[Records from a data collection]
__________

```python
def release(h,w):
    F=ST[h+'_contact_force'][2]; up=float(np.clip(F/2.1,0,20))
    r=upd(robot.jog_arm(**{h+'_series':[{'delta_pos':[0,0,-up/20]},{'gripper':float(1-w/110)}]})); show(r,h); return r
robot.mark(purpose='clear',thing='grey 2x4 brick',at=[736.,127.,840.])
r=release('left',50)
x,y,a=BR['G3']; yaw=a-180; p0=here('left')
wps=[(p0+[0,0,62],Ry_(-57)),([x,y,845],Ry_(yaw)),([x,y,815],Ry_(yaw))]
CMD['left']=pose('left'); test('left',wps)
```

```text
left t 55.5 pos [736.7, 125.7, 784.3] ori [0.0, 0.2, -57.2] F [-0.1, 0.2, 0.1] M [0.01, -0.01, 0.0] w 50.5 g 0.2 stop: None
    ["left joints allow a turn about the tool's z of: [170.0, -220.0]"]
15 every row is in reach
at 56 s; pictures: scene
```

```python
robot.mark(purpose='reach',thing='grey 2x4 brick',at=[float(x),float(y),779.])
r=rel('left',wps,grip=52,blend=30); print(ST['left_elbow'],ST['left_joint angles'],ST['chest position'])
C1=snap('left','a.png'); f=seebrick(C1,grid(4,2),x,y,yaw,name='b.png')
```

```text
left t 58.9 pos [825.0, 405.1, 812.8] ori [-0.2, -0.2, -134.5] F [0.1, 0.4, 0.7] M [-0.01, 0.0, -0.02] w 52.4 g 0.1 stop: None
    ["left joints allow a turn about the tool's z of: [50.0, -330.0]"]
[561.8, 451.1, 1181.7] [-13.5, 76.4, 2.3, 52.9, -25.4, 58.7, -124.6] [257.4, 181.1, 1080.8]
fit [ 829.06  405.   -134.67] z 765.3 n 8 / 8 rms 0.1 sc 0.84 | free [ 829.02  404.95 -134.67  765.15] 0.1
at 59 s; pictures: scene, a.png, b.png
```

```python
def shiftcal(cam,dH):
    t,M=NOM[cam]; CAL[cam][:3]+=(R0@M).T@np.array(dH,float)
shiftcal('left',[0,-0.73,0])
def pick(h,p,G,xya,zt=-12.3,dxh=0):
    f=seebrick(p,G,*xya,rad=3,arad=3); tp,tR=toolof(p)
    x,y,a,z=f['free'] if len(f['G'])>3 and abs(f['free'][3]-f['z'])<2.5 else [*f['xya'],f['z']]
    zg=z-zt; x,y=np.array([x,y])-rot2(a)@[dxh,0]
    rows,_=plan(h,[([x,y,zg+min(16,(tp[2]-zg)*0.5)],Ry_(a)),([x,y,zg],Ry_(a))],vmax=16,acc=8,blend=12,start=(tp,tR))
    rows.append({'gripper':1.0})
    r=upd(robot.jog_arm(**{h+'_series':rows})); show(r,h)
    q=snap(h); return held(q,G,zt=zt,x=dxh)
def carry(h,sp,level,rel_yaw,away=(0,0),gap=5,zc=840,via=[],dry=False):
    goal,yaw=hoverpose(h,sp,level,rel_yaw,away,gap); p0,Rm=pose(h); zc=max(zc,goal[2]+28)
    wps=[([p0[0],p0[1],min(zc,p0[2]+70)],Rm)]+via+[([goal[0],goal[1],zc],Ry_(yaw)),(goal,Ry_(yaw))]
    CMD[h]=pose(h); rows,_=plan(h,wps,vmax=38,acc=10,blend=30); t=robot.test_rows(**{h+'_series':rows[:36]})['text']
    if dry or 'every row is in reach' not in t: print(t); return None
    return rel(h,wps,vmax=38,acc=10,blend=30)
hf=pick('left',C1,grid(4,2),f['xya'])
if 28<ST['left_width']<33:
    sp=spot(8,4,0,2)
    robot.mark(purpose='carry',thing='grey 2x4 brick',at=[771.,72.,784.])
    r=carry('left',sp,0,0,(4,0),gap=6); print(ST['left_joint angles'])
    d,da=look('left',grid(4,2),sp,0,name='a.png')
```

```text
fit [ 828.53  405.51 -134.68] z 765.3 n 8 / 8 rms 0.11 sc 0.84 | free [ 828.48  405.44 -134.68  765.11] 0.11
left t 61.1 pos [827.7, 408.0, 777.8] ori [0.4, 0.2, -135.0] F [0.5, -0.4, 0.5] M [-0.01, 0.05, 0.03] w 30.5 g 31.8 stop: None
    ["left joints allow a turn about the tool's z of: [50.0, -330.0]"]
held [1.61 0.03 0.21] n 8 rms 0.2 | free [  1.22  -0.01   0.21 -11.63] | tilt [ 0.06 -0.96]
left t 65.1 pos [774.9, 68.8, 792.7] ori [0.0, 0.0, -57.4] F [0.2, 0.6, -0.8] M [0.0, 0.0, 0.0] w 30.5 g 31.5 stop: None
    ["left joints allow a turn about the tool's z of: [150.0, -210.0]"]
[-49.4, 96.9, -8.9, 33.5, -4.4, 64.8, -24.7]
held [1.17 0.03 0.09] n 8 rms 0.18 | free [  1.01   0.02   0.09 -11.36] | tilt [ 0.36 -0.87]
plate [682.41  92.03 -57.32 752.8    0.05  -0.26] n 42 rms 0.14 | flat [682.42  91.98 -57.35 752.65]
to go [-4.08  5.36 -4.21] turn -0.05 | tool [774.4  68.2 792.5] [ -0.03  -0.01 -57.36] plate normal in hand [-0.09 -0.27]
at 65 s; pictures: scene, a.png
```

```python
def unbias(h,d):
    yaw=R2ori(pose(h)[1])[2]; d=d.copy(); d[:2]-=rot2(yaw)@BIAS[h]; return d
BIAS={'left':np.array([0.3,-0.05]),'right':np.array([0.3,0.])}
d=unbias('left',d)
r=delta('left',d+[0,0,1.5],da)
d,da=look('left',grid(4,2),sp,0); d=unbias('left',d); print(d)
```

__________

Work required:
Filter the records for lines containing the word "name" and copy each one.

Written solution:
C1=snap('left','a.png'); f=seebrick(C1,grid(4,2),x,y,yaw,name='b.png')
    d,da=look('left',grid(4,2),sp,0,name='a.png')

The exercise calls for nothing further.